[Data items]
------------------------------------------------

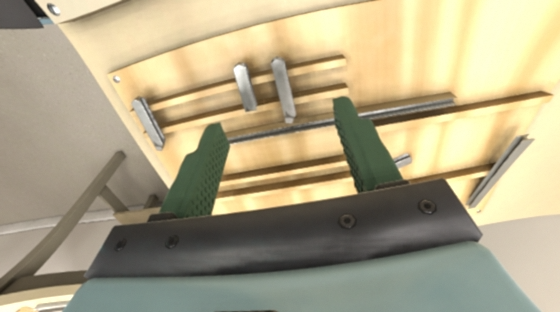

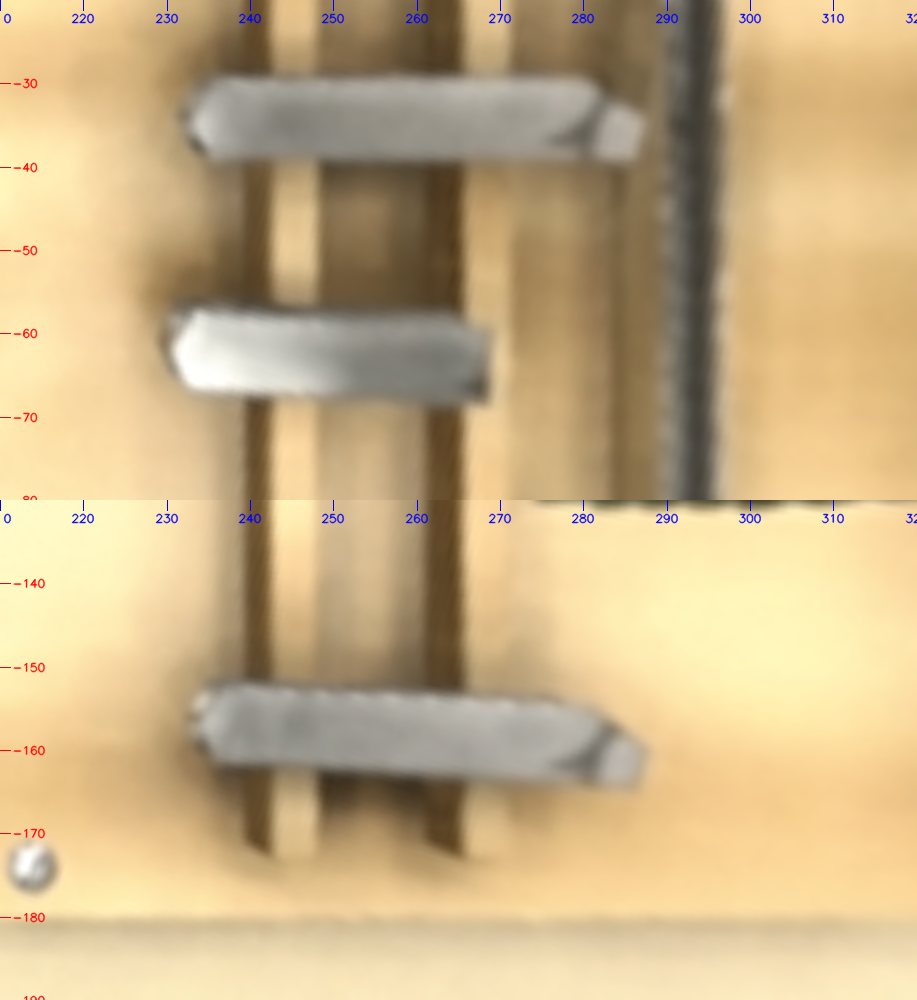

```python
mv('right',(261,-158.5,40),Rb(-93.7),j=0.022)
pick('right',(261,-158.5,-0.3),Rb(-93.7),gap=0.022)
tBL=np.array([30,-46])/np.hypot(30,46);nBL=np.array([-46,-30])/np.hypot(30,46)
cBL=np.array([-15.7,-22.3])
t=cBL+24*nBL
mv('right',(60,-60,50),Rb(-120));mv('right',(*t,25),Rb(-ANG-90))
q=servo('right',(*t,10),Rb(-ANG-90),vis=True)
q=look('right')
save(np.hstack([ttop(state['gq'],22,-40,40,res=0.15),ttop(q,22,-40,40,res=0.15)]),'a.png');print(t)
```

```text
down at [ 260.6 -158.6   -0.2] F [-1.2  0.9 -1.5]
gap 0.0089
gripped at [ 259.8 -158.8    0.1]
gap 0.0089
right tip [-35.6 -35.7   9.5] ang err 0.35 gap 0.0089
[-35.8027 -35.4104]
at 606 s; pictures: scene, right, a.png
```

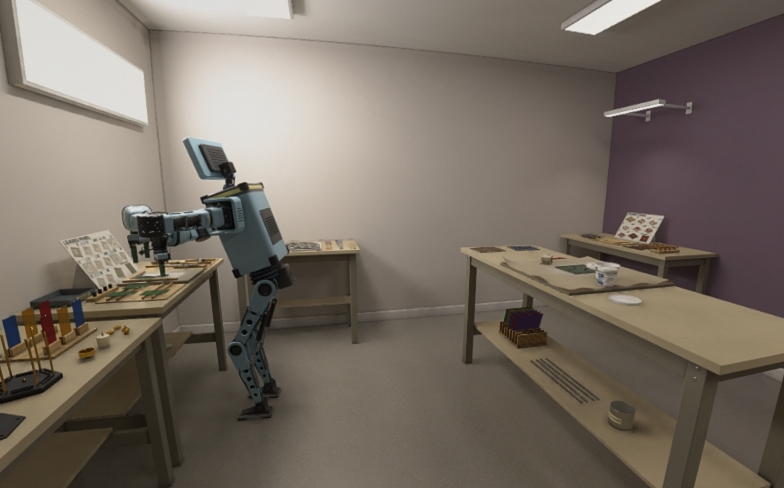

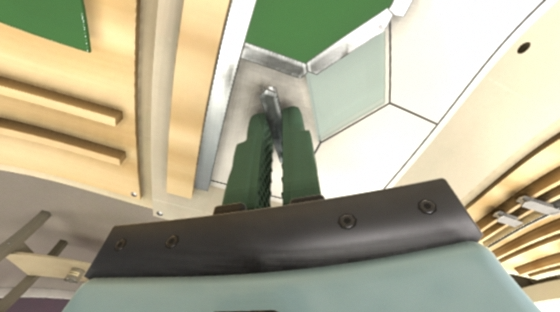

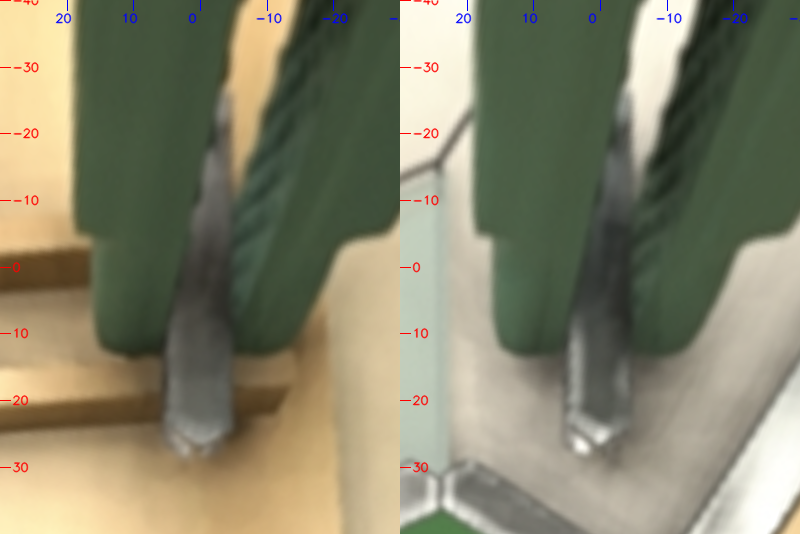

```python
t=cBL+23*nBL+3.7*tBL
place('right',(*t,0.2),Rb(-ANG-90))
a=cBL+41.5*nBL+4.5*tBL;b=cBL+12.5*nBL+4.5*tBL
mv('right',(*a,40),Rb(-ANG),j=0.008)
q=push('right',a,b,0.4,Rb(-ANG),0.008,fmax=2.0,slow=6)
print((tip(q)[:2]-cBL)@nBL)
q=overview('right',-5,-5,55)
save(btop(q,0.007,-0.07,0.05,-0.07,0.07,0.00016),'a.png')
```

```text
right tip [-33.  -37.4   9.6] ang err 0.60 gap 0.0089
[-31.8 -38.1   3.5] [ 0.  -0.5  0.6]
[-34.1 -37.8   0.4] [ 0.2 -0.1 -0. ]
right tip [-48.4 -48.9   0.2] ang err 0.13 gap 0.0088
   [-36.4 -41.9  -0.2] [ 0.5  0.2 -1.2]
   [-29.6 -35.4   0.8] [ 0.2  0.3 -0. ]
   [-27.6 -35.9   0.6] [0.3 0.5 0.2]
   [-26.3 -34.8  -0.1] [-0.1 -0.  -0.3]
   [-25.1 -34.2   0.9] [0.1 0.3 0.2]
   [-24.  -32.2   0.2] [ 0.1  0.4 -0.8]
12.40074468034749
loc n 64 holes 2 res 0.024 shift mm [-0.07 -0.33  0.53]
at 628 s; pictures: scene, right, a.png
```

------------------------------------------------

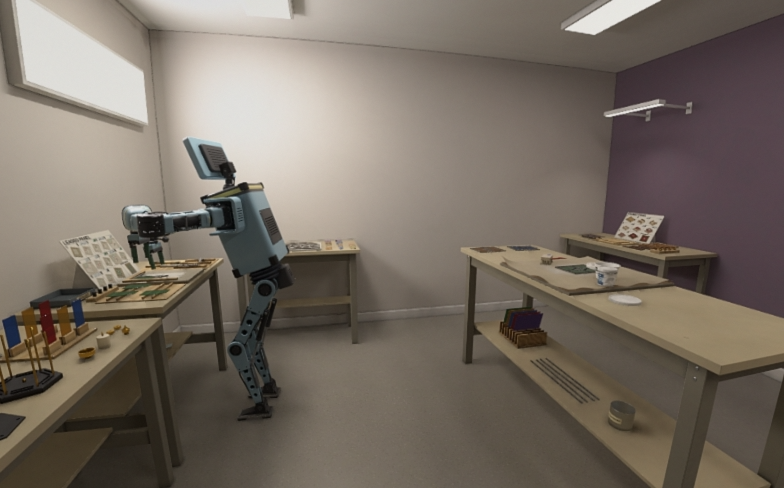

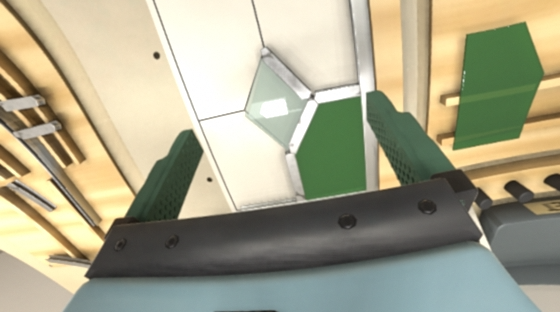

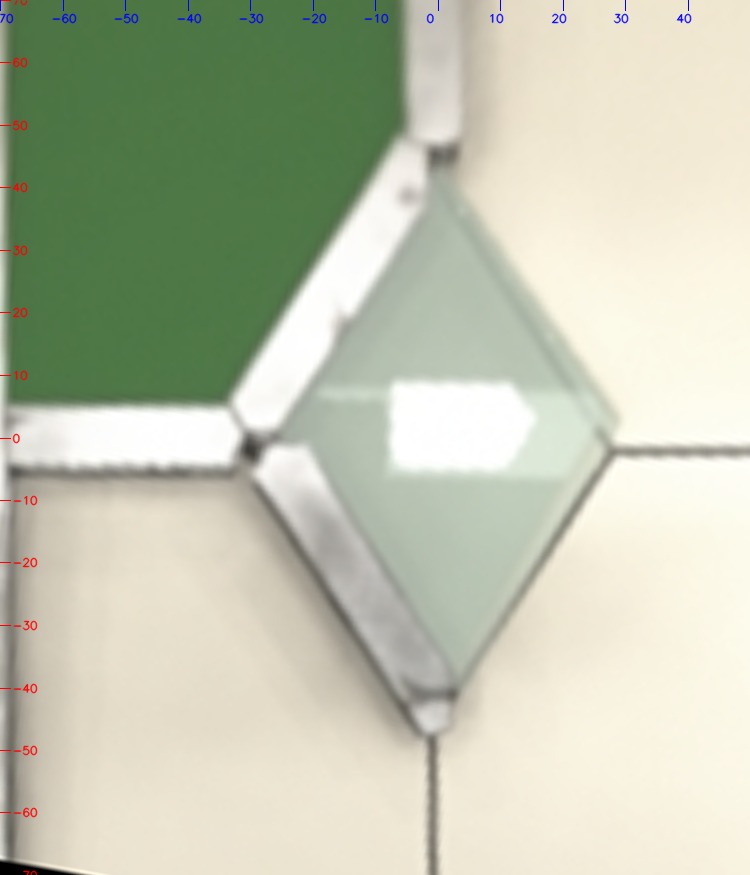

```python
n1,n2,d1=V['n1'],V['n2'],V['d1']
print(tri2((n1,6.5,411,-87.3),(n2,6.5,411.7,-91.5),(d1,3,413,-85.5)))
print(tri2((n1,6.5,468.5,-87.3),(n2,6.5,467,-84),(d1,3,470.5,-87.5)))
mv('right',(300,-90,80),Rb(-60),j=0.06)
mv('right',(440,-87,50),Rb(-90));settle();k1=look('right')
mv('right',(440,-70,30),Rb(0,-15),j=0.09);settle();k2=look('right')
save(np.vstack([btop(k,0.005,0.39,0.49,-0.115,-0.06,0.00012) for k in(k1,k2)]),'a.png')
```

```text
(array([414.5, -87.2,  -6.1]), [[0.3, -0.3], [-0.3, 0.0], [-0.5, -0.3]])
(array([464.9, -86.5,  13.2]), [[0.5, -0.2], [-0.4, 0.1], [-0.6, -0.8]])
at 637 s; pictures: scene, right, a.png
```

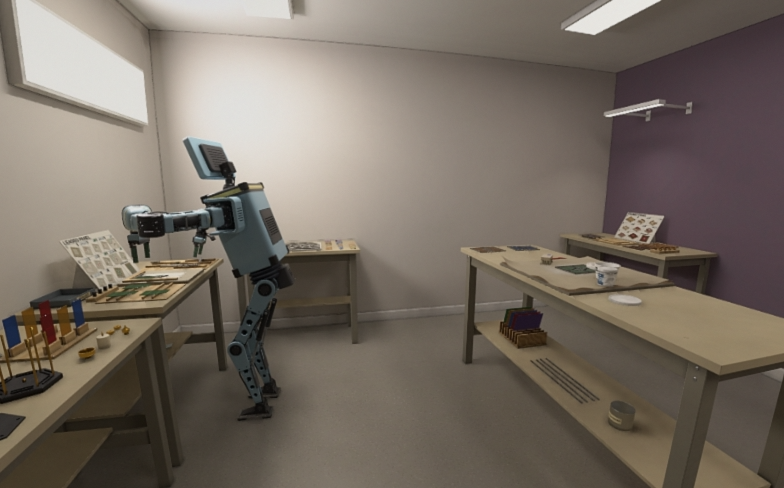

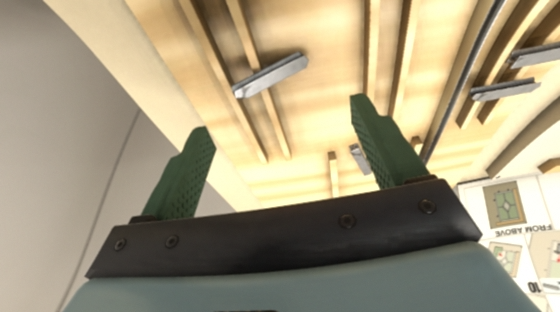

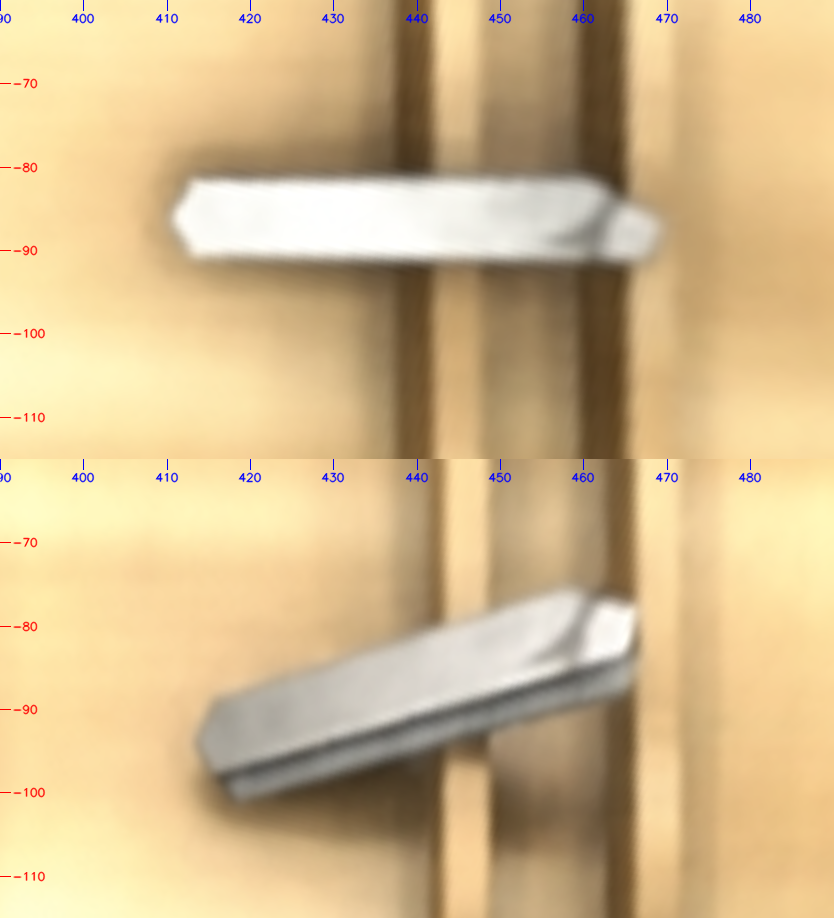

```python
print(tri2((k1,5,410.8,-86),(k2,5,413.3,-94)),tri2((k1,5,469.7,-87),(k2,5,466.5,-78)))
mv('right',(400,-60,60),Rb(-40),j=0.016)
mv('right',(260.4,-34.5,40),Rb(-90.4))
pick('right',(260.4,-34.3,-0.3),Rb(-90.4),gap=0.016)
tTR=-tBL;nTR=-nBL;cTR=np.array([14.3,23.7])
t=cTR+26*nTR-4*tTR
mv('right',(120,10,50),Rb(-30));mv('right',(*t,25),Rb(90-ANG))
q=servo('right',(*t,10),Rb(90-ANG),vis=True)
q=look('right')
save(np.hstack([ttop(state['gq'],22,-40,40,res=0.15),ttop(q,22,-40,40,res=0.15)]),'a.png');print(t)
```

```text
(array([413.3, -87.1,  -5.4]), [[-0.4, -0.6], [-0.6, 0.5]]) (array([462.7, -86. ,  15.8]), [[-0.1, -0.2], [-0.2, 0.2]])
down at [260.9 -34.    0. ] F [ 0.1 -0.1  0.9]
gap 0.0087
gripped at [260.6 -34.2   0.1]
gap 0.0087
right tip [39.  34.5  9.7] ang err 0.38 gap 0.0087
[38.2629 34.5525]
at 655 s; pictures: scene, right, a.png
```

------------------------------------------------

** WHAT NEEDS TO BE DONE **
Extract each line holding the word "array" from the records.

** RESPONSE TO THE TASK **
tBL=np.array([30,-46])/np.hypot(30,46);nBL=np.array([-46,-30])/np.hypot(30,46)
cBL=np.array([-15.7,-22.3])
(array([414.5, -87.2,  -6.1]), [[0.3, -0.3], [-0.3, 0.0], [-0.5, -0.3]])
(array([464.9, -86.5,  13.2]), [[0.5, -0.2], [-0.4, 0.1], [-0.6, -0.8]])
tTR=-tBL;nTR=-nBL;cTR=np.array([14.3,23.7])
(array([413.3, -87.1,  -5.4]), [[-0.4, -0.6], [-0.6, 0.5]]) (array([462.7, -86. ,  15.8]), [[-0.1, -0.2], [-0.2, 0.2]])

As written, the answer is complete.